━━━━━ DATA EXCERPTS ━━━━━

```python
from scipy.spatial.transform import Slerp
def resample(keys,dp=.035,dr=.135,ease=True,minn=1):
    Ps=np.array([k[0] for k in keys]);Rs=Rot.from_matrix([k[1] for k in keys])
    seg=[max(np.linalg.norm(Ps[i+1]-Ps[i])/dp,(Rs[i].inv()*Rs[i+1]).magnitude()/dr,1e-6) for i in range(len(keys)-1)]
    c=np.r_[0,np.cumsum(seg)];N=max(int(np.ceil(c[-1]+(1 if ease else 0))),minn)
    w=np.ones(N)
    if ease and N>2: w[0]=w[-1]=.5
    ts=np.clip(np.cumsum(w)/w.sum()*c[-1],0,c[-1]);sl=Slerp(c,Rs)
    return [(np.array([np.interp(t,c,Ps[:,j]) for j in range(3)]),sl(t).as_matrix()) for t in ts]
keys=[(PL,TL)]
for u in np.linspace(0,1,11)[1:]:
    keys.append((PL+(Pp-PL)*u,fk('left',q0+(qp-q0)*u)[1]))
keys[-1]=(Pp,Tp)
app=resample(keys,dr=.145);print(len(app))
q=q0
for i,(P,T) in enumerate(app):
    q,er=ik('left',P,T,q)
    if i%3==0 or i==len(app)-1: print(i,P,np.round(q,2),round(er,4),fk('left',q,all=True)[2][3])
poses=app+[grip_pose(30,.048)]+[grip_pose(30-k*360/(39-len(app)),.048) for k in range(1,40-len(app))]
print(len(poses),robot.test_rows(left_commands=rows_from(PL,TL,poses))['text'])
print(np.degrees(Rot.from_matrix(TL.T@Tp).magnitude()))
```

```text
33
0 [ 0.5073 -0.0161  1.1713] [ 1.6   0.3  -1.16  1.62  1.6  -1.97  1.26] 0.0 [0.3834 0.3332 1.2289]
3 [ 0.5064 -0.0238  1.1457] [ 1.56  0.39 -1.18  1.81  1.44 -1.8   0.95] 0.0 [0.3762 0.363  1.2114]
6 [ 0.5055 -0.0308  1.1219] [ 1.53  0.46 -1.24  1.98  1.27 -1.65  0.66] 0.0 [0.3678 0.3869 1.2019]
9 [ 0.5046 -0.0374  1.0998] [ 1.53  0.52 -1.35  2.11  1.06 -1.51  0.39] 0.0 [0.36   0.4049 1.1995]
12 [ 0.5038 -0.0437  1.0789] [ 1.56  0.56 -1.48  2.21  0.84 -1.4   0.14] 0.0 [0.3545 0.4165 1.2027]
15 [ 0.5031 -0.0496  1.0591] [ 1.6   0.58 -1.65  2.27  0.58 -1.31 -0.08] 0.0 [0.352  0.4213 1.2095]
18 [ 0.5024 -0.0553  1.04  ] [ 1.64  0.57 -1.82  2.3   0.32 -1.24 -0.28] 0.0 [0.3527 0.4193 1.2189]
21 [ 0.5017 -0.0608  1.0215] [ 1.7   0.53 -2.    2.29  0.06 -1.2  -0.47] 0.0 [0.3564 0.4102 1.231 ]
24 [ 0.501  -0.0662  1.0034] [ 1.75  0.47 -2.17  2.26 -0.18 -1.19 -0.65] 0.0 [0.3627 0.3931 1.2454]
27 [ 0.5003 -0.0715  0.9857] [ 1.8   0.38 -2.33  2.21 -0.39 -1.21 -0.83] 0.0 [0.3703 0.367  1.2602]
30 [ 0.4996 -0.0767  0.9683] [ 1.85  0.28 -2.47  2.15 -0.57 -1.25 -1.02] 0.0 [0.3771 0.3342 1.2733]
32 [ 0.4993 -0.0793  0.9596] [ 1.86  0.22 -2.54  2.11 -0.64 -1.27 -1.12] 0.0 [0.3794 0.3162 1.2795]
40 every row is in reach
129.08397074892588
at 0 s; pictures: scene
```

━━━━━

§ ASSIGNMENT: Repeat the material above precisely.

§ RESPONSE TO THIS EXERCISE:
```python
from scipy.spatial.transform import Slerp
def resample(keys,dp=.035,dr=.135,ease=True,minn=1):
    Ps=np.array([k[0] for k in keys]);Rs=Rot.from_matrix([k[1] for k in keys])
    seg=[max(np.linalg.norm(Ps[i+1]-Ps[i])/dp,(Rs[i].inv()*Rs[i+1]).magnitude()/dr,1e-6) for i in range(len(keys)-1)]
    c=np.r_[0,np.cumsum(seg)];N=max(int(np.ceil(c[-1]+(1 if ease else 0))),minn)
    w=np.ones(N)
    if ease and N>2: w[0]=w[-1]=.5
    ts=np.clip(np.cumsum(w)/w.sum()*c[-1],0,c[-1]);sl=Slerp(c,Rs)
    return [(np.array([np.interp(t,c,Ps[:,j]) for j in range(3)]),sl(t).as_matrix()) for t in ts]
keys=[(PL,TL)]
for u in np.linspace(0,1,11)[1:]:
    keys.append((PL+(Pp-PL)*u,fk('left',q0+(qp-q0)*u)[1]))
keys[-1]=(Pp,Tp)
app=resample(keys,dr=.145);print(len(app))
q=q0
for i,(P,T) in enumerate(app):
    q,er=ik('left',P,T,q)
    if i%3==0 or i==len(app)-1: print(i,P,np.round(q,2),round(er,4),fk('left',q,all=True)[2][3])
poses=app+[grip_pose(30,.048)]+[grip_pose(30-k*360/(39-len(app)),.048) for k in range(1,40-len(app))]
print(len(poses),robot.test_rows(left_commands=rows_from(PL,TL,poses))['text'])
print(np.degrees(Rot.from_matrix(TL.T@Tp).magnitude()))
```

```text
33
0 [ 0.5073 -0.0161  1.1713] [ 1.6   0.3  -1.16  1.62  1.6  -1.97  1.26] 0.0 [0.3834 0.3332 1.2289]
3 [ 0.5064 -0.0238  1.1457] [ 1.56  0.39 -1.18  1.81  1.44 -1.8   0.95] 0.0 [0.3762 0.363  1.2114]
6 [ 0.5055 -0.0308  1.1219] [ 1.53  0.46 -1.24  1.98  1.27 -1.65  0.66] 0.0 [0.3678 0.3869 1.2019]
9 [ 0.5046 -0.0374  1.0998] [ 1.53  0.52 -1.35  2.11  1.06 -1.51  0.39] 0.0 [0.36   0.4049 1.1995]
12 [ 0.5038 -0.0437  1.0789] [ 1.56  0.56 -1.48  2.21  0.84 -1.4   0.14] 0.0 [0.3545 0.4165 1.2027]
15 [ 0.5031 -0.0496  1.0591] [ 1.6   0.58 -1.65  2.27  0.58 -1.31 -0.08] 0.0 [0.352  0.4213 1.2095]
18 [ 0.5024 -0.0553  1.04  ] [ 1.64  0.57 -1.82  2.3   0.32 -1.24 -0.28] 0.0 [0.3527 0.4193 1.2189]
21 [ 0.5017 -0.0608  1.0215] [ 1.7   0.53 -2.    2.29  0.06 -1.2  -0.47] 0.0 [0.3564 0.4102 1.231 ]
24 [ 0.501  -0.0662  1.0034] [ 1.75  0.47 -2.17  2.26 -0.18 -1.19 -0.65] 0.0 [0.3627 0.3931 1.2454]
27 [ 0.5003 -0.0715  0.9857] [ 1.8   0.38 -2.33  2.21 -0.39 -1.21 -0.83] 0.0 [0.3703 0.367  1.2602]
30 [ 0.4996 -0.0767  0.9683] [ 1.85  0.28 -2.47  2.15 -0.57 -1.25 -1.02] 0.0 [0.3771 0.3342 1.2733]
32 [ 0.4993 -0.0793  0.9596] [ 1.86  0.22 -2.54  2.11 -0.64 -1.27 -1.12] 0.0 [0.3794 0.3162 1.2795]
40 every row is in reach
129.08397074892588
at 0 s; pictures: scene
```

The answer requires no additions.